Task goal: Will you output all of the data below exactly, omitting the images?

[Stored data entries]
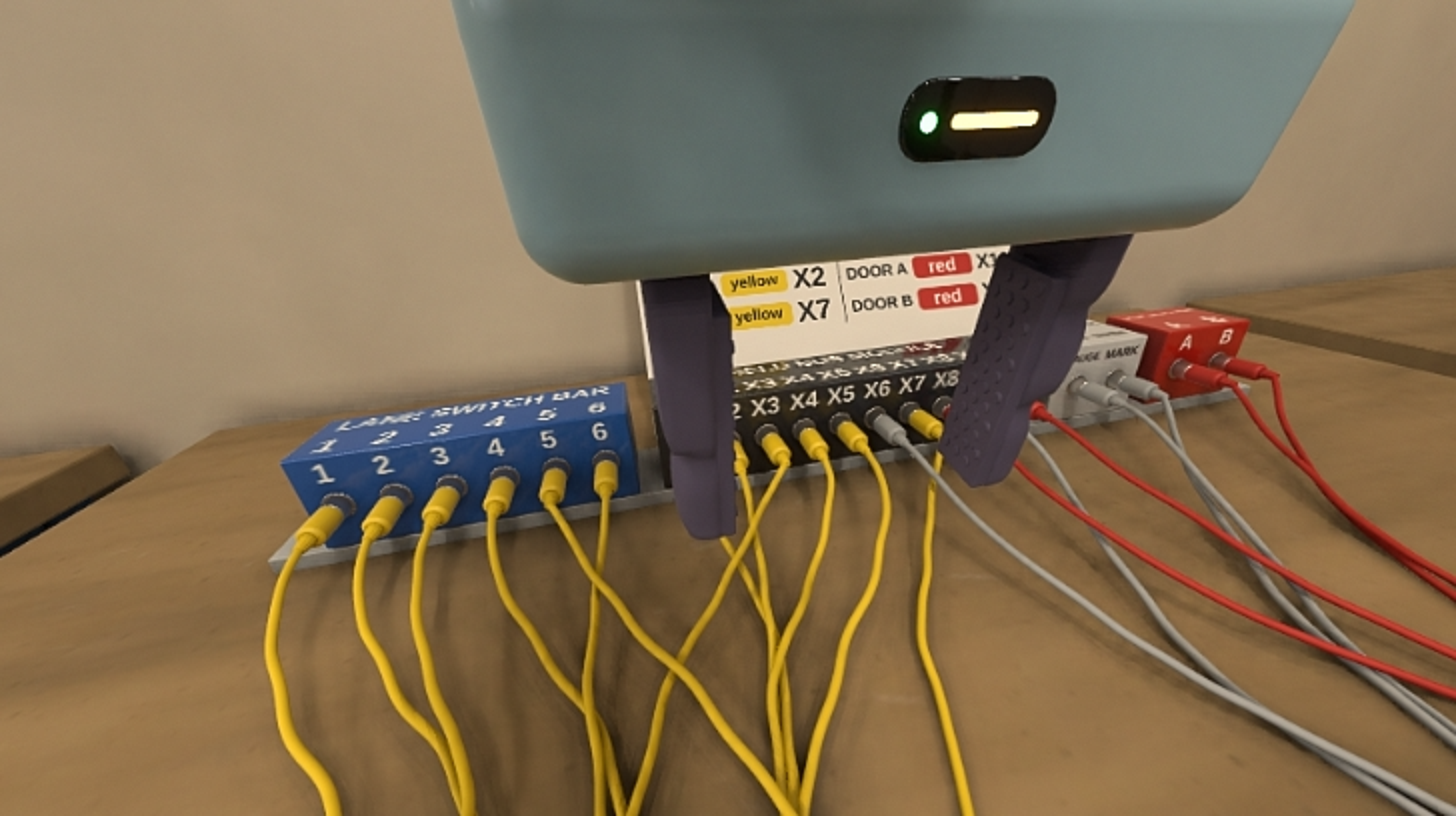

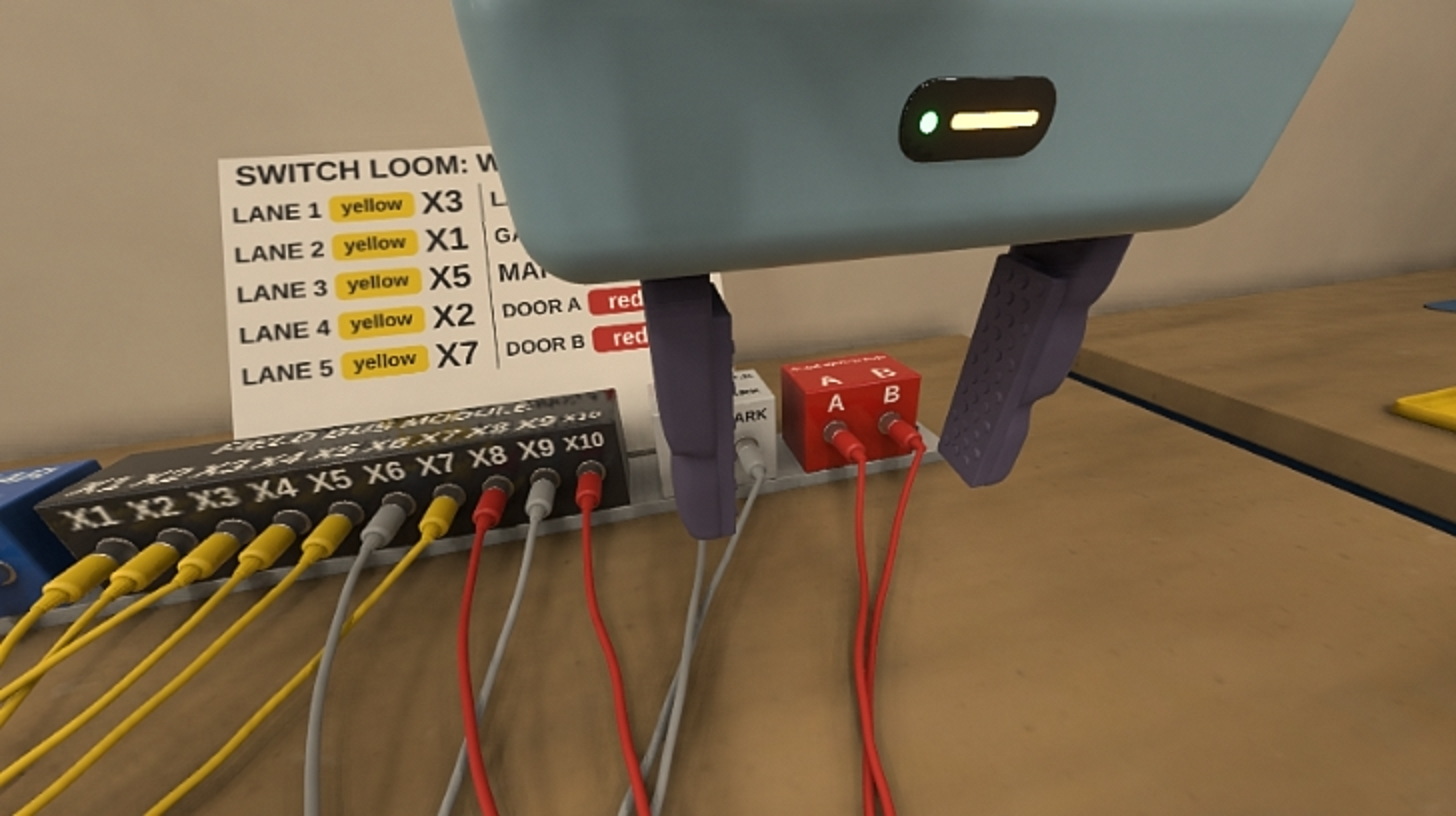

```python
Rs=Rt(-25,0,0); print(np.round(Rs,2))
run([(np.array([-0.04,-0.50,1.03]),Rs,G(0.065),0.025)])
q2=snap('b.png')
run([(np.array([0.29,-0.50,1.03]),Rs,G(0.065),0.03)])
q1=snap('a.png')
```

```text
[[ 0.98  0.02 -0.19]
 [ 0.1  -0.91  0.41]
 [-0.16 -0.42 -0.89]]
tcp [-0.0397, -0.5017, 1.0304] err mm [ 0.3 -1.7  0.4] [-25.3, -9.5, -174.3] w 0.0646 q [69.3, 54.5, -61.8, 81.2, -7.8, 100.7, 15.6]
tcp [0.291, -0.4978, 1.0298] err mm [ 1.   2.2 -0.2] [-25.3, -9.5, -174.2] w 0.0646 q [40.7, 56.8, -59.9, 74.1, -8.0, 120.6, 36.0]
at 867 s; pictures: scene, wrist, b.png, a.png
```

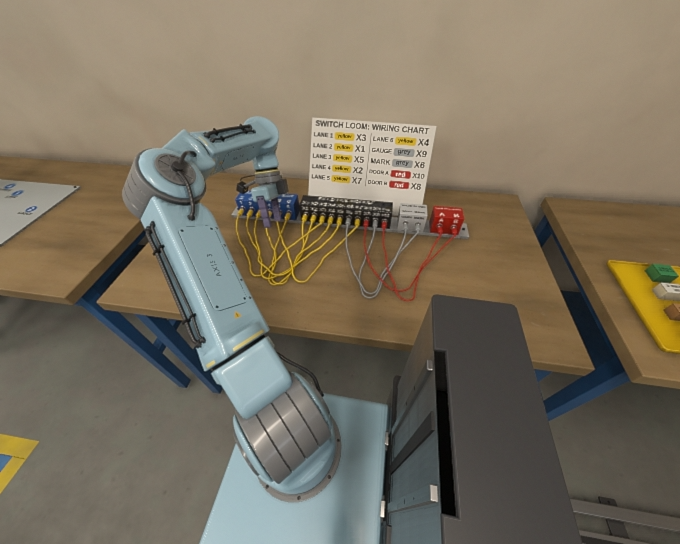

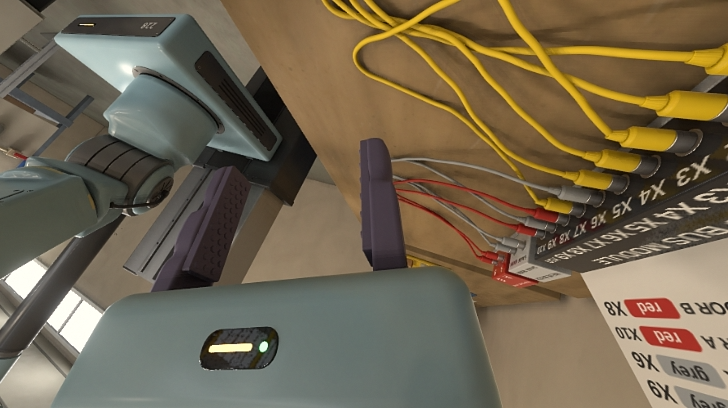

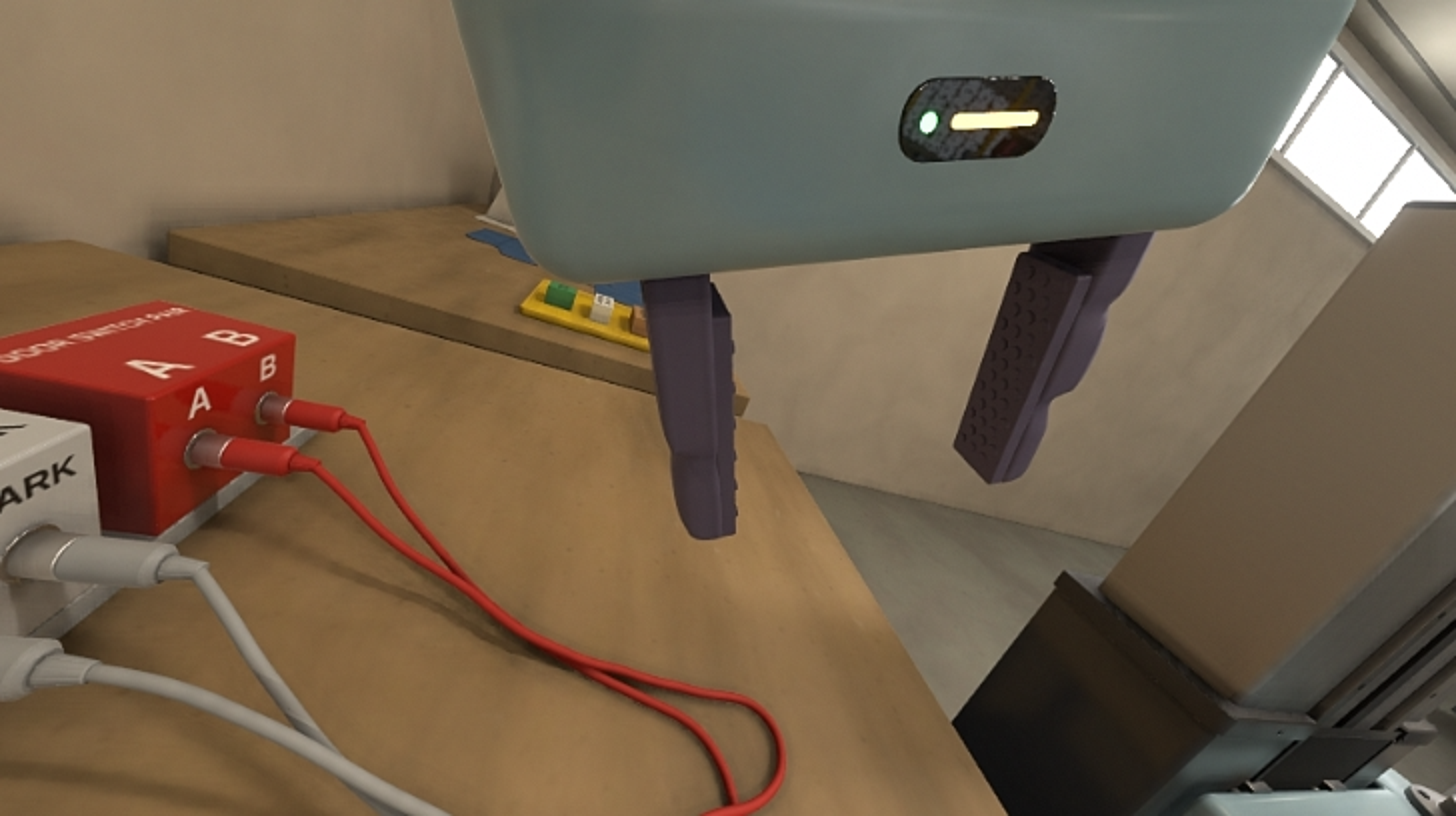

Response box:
```python
Rs=Rt(-25,0,0); print(np.round(Rs,2))
run([(np.array([-0.04,-0.50,1.03]),Rs,G(0.065),0.025)])
q2=snap('b.png')
run([(np.array([0.29,-0.50,1.03]),Rs,G(0.065),0.03)])
q1=snap('a.png')
```

```text
[[ 0.98  0.02 -0.19]
 [ 0.1  -0.91  0.41]
 [-0.16 -0.42 -0.89]]
tcp [-0.0397, -0.5017, 1.0304] err mm [ 0.3 -1.7  0.4] [-25.3, -9.5, -174.3] w 0.0646 q [69.3, 54.5, -61.8, 81.2, -7.8, 100.7, 15.6]
tcp [0.291, -0.4978, 1.0298] err mm [ 1.   2.2 -0.2] [-25.3, -9.5, -174.2] w 0.0646 q [40.7, 56.8, -59.9, 74.1, -8.0, 120.6, 36.0]
at 867 s; pictures: scene, wrist, b.png, a.png
```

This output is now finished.